Ну, ну, видел я их средства! Моя дочка, горячая голова, — вы околдовали ее, это ясно, — научила их строить камнеметы. Будет у нас тут завтра небольшой град камней, да не слишком опасный, потому что не сумели как следует веревочные пружины сплести.
— А кроме камнеметов, ты думаешь, нет у них другого средства?
— Не знаю. Видимо, нет. А впрочем, недолго ждать, утром увидим. Только беда мне с Бурундою; все наседает: ищи да ищи способ, чтоб завтра утром вывести нас отсюда без боя и без потери времени. А тут тухольцы уперлись, как козлы рогами. Ну, а что я поделаю? Раз нельзя, так нельзя!
— Нет, боярин, так не говори! Пока что ты все же в руках монголов, так же как я. Должен выполнять их волю.
— Но что же я могу для них сделать?
— Я, пожалуй, мог бы тебе пригодиться, боярин. Я благодарен тебе за твою сегодняшнюю доброту ко мне. Если хочешь, я послужу тебе сегодня.
— Ты? Мне? — воскликнул изумленный боярин. — Что же ты можешь сделать для меня?
— Я знаю ход из этой котловины, безопасный, но тайный, о котором не знает никто в Тухле, кроме моего отца и меня. Этот ход не стерегут. По нему можно вывести отряд монголов наверх и окружить проход, а тогда уж нетрудное дело развалить засеки и выйти из этой долины.

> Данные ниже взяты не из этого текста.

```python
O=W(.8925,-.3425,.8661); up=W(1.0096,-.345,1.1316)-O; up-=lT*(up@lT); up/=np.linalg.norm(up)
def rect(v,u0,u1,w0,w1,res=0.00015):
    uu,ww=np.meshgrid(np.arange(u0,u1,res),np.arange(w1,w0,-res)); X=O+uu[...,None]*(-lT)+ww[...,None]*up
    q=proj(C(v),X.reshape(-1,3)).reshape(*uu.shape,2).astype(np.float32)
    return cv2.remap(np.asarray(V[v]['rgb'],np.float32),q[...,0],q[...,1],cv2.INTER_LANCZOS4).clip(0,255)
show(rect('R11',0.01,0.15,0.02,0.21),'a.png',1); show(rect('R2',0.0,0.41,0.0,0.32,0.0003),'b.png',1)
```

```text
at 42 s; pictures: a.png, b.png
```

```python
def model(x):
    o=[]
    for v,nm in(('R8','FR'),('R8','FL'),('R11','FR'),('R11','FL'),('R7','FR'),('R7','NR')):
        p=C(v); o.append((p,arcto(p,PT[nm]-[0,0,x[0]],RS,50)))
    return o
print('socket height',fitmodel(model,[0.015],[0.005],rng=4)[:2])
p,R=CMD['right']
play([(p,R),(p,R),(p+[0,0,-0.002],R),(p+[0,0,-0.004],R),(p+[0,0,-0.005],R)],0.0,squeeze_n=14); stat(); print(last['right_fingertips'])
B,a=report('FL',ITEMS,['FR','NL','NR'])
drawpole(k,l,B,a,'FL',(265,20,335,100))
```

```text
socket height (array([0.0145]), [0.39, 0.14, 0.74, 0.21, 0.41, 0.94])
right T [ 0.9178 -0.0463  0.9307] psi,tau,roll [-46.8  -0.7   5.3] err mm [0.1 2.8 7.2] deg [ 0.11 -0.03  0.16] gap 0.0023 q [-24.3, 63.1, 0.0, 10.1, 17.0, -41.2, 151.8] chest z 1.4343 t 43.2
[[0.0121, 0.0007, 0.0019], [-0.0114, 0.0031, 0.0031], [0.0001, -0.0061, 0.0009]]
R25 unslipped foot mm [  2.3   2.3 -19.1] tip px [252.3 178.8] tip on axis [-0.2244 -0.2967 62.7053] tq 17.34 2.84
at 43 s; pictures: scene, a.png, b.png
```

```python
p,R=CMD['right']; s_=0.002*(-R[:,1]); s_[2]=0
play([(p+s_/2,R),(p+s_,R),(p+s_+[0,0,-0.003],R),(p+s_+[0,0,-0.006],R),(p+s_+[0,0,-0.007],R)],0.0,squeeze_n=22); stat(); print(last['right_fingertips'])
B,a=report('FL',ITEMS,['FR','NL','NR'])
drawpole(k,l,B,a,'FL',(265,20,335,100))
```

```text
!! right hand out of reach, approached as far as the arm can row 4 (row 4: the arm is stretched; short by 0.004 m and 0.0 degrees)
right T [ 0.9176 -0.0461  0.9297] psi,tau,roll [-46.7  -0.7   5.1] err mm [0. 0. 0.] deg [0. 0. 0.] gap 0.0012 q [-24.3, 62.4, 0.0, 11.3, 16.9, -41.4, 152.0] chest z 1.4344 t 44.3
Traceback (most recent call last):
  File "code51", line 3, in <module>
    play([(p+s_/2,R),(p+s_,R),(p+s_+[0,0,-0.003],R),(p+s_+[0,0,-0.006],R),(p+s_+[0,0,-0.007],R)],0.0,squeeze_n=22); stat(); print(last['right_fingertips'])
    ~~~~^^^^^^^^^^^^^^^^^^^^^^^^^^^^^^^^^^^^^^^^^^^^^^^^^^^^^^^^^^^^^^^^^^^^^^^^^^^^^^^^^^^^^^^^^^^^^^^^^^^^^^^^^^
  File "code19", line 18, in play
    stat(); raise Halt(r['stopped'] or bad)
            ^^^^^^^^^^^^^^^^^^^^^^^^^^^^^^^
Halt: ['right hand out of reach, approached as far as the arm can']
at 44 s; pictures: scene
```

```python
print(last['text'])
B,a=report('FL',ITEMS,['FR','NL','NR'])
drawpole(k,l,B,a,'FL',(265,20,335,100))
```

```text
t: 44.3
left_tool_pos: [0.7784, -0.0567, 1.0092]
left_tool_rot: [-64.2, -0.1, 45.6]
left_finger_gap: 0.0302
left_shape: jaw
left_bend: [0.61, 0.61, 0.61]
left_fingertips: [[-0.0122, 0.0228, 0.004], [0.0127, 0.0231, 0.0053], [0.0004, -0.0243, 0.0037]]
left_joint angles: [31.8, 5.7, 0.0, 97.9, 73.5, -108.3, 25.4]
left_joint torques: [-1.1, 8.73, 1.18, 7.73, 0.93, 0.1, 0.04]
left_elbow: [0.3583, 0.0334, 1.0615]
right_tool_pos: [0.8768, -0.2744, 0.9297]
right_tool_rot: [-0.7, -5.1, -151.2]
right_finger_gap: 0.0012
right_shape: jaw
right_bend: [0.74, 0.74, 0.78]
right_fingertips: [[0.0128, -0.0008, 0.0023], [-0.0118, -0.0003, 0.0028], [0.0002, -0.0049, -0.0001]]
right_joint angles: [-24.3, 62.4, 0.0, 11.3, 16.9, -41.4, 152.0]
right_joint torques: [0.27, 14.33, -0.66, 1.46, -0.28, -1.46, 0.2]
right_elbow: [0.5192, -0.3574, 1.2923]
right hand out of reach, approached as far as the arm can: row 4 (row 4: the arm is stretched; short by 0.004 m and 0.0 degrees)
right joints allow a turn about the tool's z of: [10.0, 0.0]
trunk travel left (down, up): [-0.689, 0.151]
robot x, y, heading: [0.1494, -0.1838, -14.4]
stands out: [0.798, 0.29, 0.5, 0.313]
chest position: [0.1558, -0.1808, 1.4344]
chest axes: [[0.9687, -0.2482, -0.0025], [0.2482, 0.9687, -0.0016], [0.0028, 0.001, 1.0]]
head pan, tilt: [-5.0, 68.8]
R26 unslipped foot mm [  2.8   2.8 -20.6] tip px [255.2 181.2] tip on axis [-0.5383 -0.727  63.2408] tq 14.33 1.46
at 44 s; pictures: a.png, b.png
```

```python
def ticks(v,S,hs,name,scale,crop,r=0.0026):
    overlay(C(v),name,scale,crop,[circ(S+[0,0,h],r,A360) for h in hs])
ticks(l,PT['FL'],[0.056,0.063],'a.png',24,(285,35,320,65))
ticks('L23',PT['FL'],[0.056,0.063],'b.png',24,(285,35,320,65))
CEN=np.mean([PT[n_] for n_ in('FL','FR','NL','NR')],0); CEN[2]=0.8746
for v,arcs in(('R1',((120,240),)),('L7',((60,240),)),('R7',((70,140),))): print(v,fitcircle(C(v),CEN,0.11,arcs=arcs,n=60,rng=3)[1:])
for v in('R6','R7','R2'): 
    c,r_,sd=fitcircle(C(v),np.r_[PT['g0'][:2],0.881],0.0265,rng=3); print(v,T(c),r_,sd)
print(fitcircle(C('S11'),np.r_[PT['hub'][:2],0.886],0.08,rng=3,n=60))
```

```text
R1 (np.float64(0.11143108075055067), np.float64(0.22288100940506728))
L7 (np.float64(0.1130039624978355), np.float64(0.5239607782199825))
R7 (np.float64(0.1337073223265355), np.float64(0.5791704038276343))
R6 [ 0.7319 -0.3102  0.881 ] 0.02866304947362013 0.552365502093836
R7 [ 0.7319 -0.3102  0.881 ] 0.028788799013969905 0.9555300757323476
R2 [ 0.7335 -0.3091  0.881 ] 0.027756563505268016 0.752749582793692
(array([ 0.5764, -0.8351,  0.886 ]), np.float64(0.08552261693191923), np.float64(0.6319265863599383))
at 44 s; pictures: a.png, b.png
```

Боярин стоял, оторопев, перед Максимом и ушам своим не верил. «Неужели это возможно?» — сверкнула у него молнией мысль, но сейчас же погасла, и что-то защемило у него на сердце. Как ни сильна была недавно его вражда к Максиму, все же ему нравилась его рыцарская твердость и непреклонность; оттого теперь, когда он услышал из уст Максима эти слова, ему показалось, что в его сердце обрывается что-то глубокое и святое, обрывается последняя нить его веры в человеческую честность и постоянство.
— Юноша, — вскрикнул он, — что ты говоришь? Ты хотел бы сделать нечто подобное?
— Что же, боярин, — отвечал не то печально, не то насмешливо Максим, — сам же ты сказал, что сила солому ломит.